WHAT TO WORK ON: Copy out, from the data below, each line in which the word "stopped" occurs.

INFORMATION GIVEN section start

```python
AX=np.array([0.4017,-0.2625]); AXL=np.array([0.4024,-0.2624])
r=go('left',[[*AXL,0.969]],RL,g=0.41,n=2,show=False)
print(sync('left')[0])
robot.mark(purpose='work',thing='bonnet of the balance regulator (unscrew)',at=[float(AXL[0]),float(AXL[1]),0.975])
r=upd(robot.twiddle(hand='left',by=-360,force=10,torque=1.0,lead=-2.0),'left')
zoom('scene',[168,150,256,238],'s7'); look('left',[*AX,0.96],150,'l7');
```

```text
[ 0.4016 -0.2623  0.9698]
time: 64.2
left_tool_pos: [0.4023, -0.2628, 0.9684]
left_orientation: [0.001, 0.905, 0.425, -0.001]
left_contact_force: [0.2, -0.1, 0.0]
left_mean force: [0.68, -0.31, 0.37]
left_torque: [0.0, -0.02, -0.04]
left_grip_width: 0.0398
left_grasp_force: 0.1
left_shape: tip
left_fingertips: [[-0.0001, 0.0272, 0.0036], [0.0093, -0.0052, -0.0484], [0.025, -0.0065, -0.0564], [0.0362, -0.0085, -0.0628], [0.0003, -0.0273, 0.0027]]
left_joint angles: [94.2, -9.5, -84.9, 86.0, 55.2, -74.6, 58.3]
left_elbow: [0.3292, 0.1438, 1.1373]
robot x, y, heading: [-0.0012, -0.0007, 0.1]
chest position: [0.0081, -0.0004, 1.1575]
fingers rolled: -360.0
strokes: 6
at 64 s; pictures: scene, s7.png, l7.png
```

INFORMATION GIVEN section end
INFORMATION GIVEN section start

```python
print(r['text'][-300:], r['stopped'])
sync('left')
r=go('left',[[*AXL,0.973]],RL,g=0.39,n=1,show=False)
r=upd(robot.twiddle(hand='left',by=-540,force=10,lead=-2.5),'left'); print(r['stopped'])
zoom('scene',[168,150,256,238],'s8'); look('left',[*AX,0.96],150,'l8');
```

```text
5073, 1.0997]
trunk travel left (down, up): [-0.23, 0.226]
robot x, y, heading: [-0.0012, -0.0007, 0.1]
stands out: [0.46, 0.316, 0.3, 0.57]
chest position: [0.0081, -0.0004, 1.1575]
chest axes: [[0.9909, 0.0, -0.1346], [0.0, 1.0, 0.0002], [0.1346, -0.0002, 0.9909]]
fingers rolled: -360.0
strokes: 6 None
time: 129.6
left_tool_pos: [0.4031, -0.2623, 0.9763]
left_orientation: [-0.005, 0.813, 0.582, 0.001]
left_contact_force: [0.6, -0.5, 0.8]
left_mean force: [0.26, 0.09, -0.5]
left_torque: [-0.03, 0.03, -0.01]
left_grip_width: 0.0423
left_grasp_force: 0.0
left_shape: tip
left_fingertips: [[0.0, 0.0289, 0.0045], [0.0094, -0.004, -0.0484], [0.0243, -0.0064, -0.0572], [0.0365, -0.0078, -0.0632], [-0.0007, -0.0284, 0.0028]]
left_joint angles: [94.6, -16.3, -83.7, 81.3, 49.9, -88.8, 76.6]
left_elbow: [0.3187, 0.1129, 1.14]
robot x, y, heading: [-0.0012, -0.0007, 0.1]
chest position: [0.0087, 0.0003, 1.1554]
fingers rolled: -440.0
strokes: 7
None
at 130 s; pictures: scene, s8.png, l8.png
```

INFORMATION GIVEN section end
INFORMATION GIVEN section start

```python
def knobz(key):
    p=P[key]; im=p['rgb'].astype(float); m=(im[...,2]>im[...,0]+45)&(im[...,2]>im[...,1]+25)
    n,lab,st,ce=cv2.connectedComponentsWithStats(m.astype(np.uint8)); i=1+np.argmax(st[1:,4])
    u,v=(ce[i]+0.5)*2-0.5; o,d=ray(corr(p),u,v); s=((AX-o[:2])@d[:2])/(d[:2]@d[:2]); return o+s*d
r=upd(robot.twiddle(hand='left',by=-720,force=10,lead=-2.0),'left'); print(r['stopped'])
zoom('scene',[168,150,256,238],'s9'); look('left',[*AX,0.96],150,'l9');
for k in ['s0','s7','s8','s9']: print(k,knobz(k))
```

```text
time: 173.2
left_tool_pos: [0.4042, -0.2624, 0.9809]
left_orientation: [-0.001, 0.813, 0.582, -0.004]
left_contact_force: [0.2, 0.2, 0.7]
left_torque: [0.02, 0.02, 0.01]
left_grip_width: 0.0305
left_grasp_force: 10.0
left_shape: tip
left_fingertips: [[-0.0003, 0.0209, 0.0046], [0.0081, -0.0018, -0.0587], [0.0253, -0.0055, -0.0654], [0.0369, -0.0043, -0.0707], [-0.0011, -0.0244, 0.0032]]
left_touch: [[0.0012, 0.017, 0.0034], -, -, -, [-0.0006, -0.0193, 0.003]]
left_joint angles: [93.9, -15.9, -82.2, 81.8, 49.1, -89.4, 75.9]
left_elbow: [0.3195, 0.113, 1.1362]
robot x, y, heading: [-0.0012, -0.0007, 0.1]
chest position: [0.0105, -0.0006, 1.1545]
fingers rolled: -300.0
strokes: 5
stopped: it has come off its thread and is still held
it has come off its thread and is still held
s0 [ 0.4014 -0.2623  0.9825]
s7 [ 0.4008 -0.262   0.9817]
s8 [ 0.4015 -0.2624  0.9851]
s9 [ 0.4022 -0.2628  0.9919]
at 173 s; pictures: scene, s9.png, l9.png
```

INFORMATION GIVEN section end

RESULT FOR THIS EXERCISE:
print(r['text'][-300:], r['stopped'])
r=upd(robot.twiddle(hand='left',by=-540,force=10,lead=-2.5),'left'); print(r['stopped'])
r=upd(robot.twiddle(hand='left',by=-720,force=10,lead=-2.0),'left'); print(r['stopped'])
stopped: it has come off its thread and is still held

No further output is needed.